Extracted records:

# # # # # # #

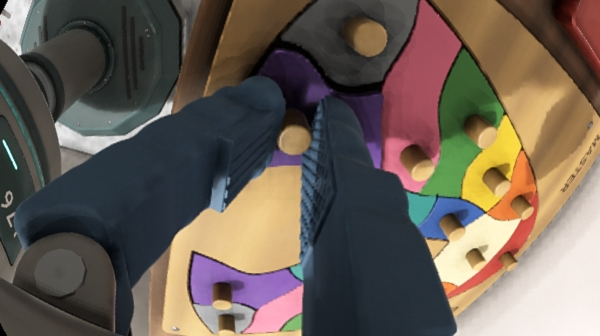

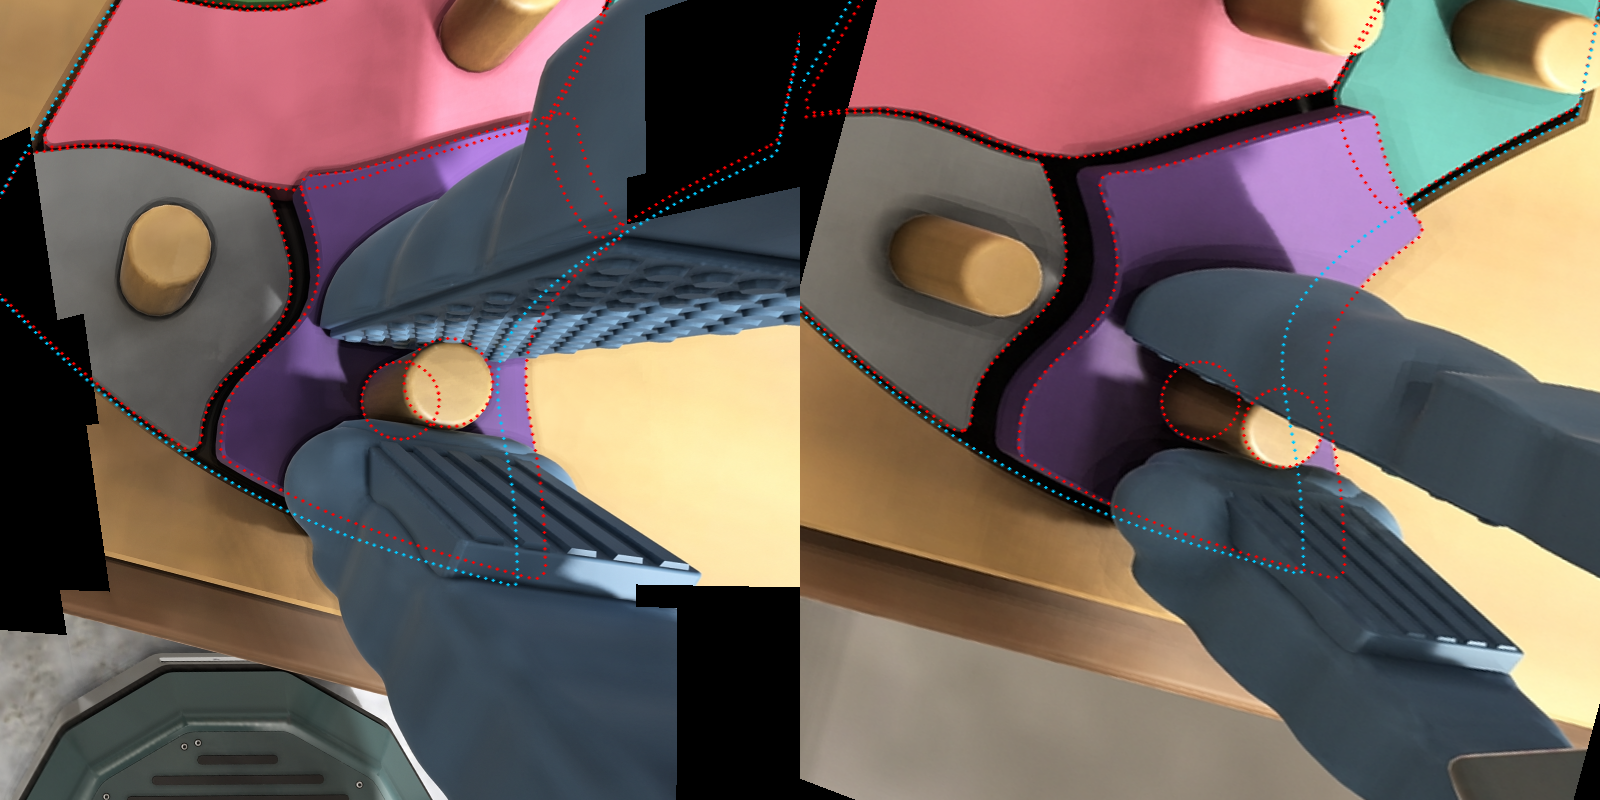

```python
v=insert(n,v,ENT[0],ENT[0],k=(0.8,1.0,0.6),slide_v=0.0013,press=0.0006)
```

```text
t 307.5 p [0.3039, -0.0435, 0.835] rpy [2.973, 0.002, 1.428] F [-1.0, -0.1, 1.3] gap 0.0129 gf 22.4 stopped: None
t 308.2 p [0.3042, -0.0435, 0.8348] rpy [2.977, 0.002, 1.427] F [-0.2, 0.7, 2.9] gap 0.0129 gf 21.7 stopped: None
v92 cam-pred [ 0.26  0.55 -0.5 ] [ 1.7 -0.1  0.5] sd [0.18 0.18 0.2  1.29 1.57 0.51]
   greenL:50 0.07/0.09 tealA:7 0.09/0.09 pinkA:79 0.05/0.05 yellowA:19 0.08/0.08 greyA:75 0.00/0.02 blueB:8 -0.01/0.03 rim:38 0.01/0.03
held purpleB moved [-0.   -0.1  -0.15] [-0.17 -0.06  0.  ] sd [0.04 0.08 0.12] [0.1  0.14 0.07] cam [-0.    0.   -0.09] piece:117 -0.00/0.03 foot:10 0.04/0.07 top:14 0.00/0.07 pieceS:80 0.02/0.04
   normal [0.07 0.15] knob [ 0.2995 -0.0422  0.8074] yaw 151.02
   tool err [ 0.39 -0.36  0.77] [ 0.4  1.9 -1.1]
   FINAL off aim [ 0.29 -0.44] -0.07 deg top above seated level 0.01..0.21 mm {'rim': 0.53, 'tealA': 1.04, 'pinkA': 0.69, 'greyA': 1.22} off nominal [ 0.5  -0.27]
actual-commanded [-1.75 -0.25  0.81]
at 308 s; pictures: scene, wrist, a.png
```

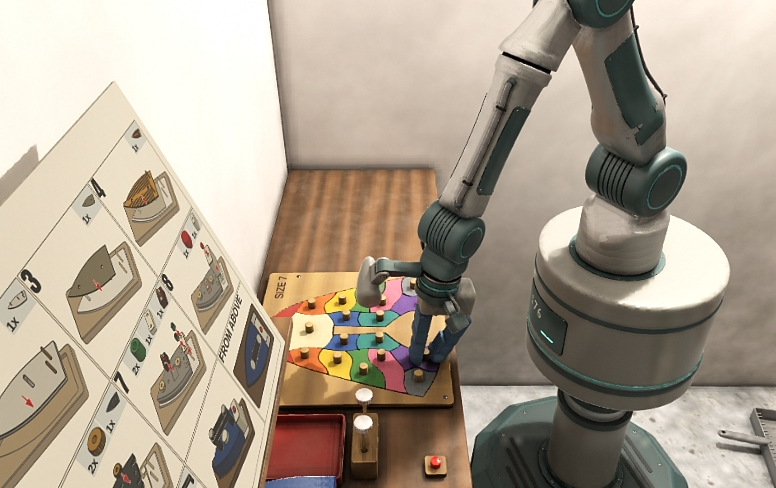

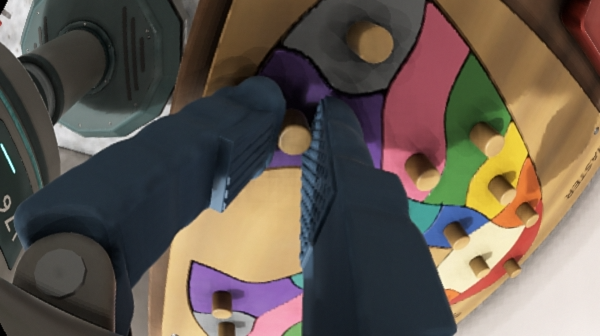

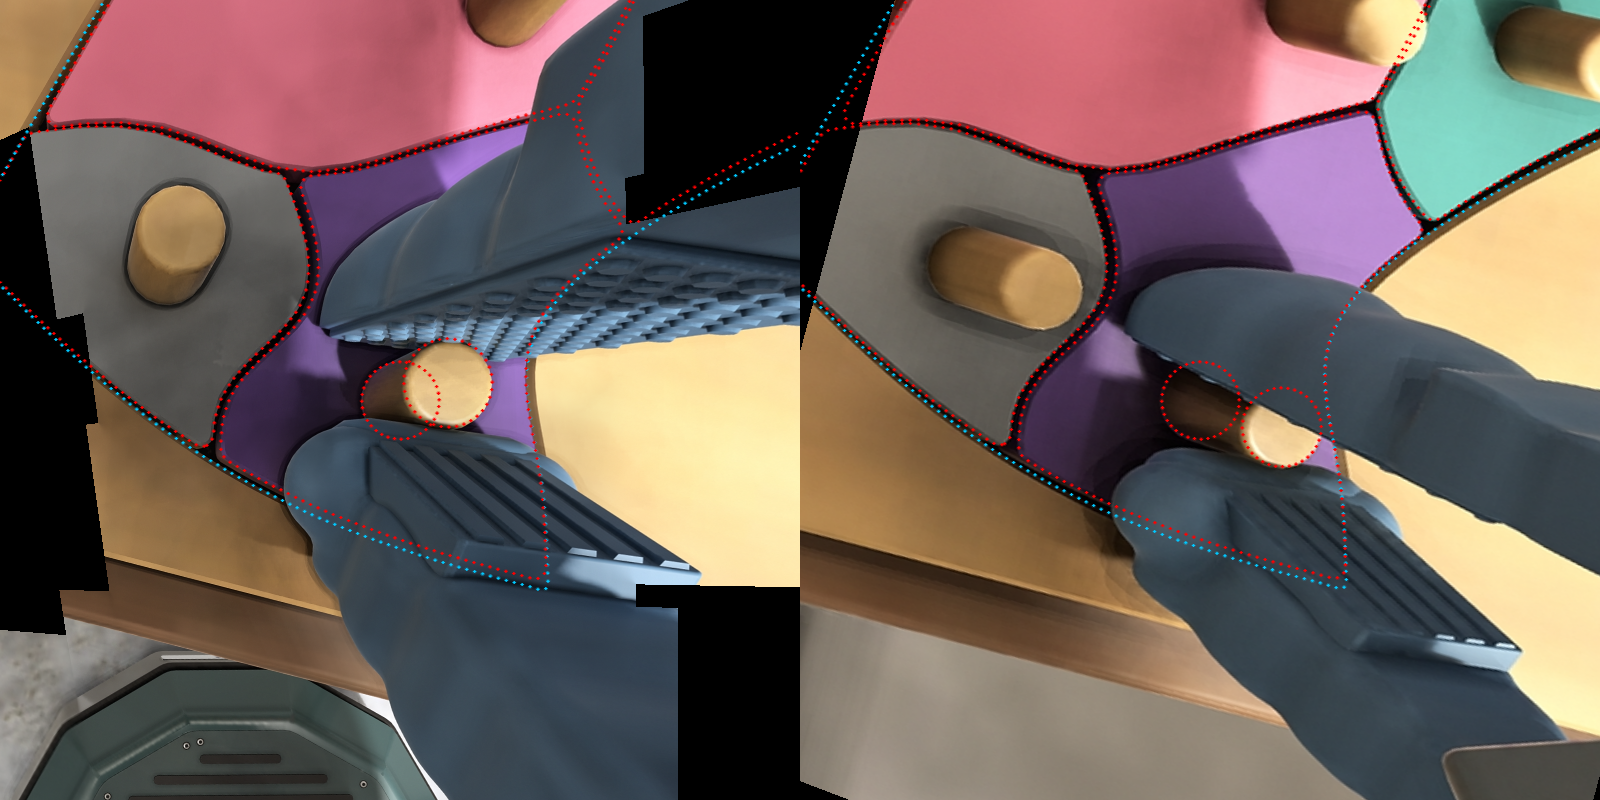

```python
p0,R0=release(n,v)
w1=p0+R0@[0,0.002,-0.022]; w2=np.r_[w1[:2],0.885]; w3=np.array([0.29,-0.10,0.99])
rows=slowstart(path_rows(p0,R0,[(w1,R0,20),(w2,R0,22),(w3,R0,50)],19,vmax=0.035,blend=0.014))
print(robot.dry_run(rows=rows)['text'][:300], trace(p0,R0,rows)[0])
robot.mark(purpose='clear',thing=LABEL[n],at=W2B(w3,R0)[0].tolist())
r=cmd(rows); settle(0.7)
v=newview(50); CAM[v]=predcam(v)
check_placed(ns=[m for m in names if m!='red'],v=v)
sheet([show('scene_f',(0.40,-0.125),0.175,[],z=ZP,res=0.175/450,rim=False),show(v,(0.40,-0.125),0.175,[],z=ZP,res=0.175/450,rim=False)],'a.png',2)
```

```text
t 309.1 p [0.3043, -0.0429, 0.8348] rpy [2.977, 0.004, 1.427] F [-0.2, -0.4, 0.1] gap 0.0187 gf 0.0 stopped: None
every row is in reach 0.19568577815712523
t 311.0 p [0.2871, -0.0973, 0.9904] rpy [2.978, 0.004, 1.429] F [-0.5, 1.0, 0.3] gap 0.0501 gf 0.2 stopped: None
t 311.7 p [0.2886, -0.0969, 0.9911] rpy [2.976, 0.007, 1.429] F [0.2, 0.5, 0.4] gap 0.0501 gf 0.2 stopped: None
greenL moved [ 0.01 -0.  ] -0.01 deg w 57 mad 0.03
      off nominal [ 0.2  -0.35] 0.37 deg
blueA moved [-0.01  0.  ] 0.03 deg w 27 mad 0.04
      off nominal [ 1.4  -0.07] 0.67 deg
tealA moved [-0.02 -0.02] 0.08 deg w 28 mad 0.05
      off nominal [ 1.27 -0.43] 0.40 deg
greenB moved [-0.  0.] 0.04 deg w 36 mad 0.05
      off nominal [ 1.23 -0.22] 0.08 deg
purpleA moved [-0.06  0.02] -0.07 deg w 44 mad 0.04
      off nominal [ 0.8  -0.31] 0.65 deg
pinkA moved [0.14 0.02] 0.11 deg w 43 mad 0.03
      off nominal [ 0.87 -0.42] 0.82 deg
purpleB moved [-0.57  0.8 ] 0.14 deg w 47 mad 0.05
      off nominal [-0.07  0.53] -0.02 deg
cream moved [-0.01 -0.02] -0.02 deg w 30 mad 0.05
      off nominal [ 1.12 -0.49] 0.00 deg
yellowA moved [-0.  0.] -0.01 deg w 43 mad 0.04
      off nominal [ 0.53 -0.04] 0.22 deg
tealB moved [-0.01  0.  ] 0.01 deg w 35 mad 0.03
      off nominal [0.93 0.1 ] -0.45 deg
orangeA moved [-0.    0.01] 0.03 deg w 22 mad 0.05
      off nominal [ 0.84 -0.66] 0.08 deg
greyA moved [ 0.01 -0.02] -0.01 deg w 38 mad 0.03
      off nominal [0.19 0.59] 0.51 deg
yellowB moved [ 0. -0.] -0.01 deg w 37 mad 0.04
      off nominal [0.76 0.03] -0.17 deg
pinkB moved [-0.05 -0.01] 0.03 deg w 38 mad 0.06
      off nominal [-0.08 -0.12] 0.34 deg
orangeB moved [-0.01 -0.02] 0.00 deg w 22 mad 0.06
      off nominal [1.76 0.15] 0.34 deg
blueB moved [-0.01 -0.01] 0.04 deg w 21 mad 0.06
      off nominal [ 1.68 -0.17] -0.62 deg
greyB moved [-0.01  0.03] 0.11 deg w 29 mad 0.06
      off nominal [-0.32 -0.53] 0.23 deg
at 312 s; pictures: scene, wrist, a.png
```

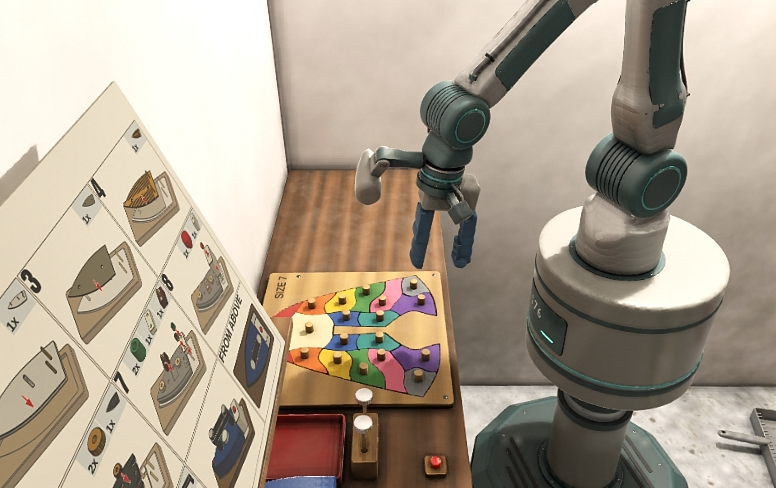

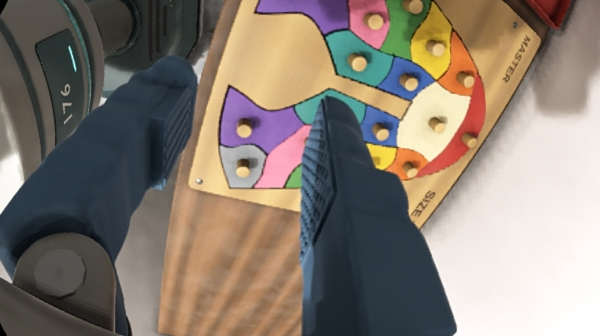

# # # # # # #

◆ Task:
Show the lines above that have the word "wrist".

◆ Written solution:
at 308 s; pictures: scene, wrist, a.png
at 312 s; pictures: scene, wrist, a.png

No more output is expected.